From his office at the welcome center, Canter can look out and see one of the roadside markers detailing Highway 61’s significance in blues history. Tunica is the first town you’ll reach as you travel southward from Memphis and was a historic stop for people traveling into or out of the Delta. Today, locals are proud of the role the town played in the development of the blues.
“We’re in the midst of a massive renovation of our welcome center,” Canter said. “We’re going to put a blues museum here that will wrap around our building. It’s going to have the artifacts and exhibits that had been part of a blues museum at the Horseshoe Casino.”
As part of the renovation, the CVB is also moving a historic train depot from south of town and setting it up as a new Gateway to the Blues Welcome Center, where groups can stop for rest and information.
They can go to the blues museum from there, or they can continue on to sites like the Tunica River Park, a public park and education center on the Mississippi River that is being outfitted to host a series of traveling museum exhibits about the blues.
Most groups that visit Tunica drop in at one of the nine casinos in the area, all operated by Las Vegas companies. Newly relaunched in December, Harrah’s Roadhouse Casino gives a down-home feel to the property that was formerly the Sheraton Casino.
www.tunicatravel.com
Clarksdale
The next stop is Clarksdale, a town that was at the epicenter of blues development in the 1920s, 1930s and 1940s. Blues luminaries such as Charlie Patton, Robert Johnson, Muddy Waters and John Lee Hooker made their homes in Clarksdale; today, the city is also home to the Delta Blues Museum, the foremost cultural institution dealing with the area’s musical history.
The museum is housed in a former freight depot, built in 1918 to serve the needs of the Yazoo and Mississippi Valley Railroad. Since 1979, it has served as a blues museum, with memorabilia and artifacts linked to some of the greatest names in music.
“We have a B.B. King ‘Lucille’ guitar, and Big Joe Williams’ guitar,” said Shelly Ritter, the museum’s director. “We have some old Stella guitars, which were the instruments of choice for early blues musicians.”
Chief among the museum’s collection is a small cabin that blues pioneer Waters lived in during his time on Stovall Farms.
Other exhibits include information on the likes of Hooker, Little Milton, Jimmy Burns and other artists who spent time living and performing in the Mississippi Delta. The museum also features a series of rotating and traveling blues exhibits throughout the year.
Groups visiting Clarksdale will also find a thriving live music scene, with blues performed around town most nights of the week. Many travelers enjoy paying a visit to Ground Zero, a nightclub owned by actor Morgan Freeman, who frequents the club when he is in Mississippi.
Cleveland
Less than 50 miles south of Clarksdale, Cleveland is a small university town with a thriving retail scene and lots of opportunities to hear live music. Blues fans who visit the city flock to Po’ Monkey’s, which maintains the humble tradition of the Mississippi “juke joint.”

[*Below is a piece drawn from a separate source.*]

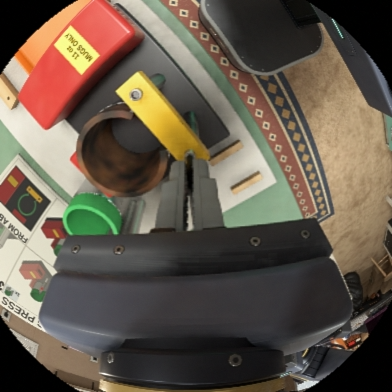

“Po’ Monkey’s is an international favorite, and it’s an experience of what old juke joints were like,” said Cheryl Line, tourism manager at the Cleveland-Bolivar County Chamber of Commerce. “It’s a rural place in the middle of nowhere; you’ve got to know where you’re going to find it. But when you’re there, you have music and dancing, and you get to be a part of that scene. It’s fun, and it’s safe.”

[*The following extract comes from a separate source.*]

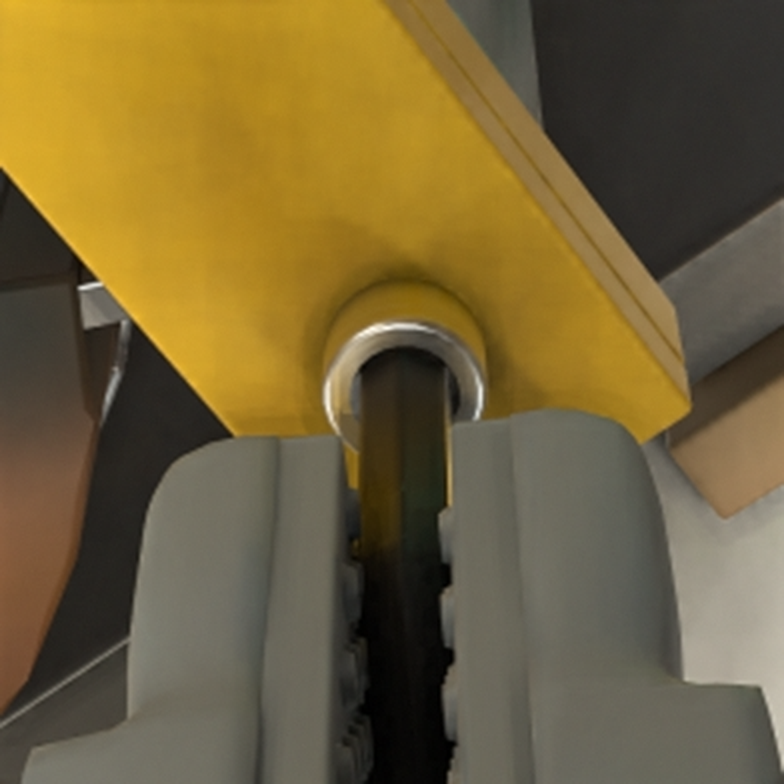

Four miles east of town, groups can also visit Dockery Plantation, a site instrumental to the growth of blues. In the early 1900s, the plantation was a large cotton farm with more than 2,000 workers. Some of those workers, including Willie Brown, Patton and Johnson, began their musical careers while employed at the plantation and made it an informal gathering place for musicians. Many music historians credit Dockery with being the birthplace of the blues.
Groups that visit Cleveland often take advantage of its downtown shopping and dining, or spend some time exploring its civil rights history and other points of interest outside of the blues.

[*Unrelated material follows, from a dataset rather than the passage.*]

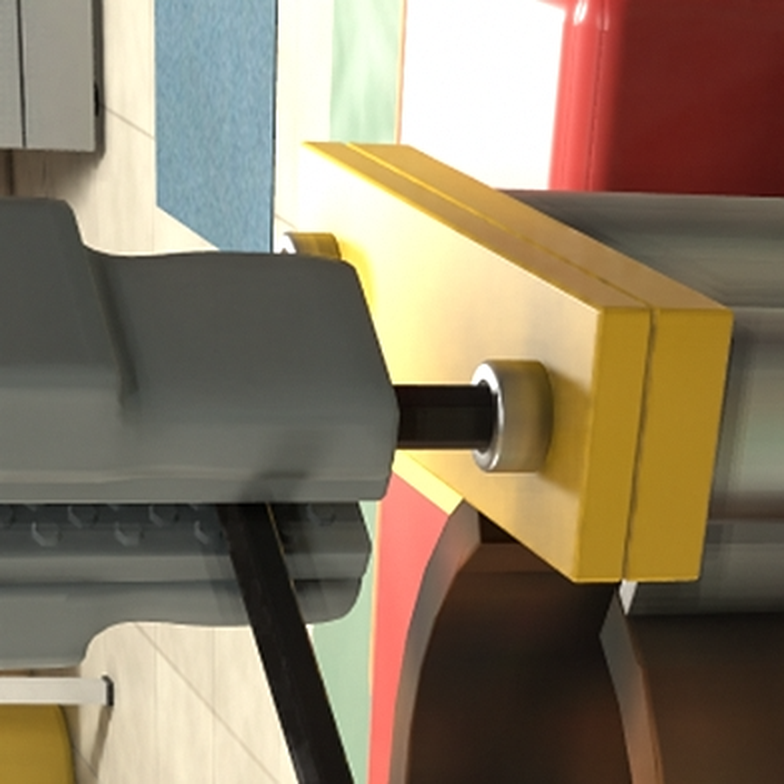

“If you give me a group that likes heritage and culture, I’ll give them a taste and feel of all the sights, the food and the music,” Line said. “We have great Southern food here. One of our restaurants was a soul food cafe where civil rights workers used to meet.
“And there’s a place on the riverside that has been listed in Gourmet Magazine for their hot tamales. It’s a little dinky place, but it has that history and experience that people are looking for.”
www.visitclevelandms.com
Vicksburg
As the southbound bus rolls into Vicksburg, your group will take a detour from blues melodies into the haunting sounds of regimental drums and bugles. In this town, Civil War history is monumental.
“Vicksburg National Military Park is right on Highway 61,” said Bill Seratt, executive director of the Vicksburg Convention and Visitors Bureau. “It’s America’s most ‘monumented’ military park. It has works of art by the leading artists from the early part of the 20th century, and it attracts around 600,000 visitors a year.”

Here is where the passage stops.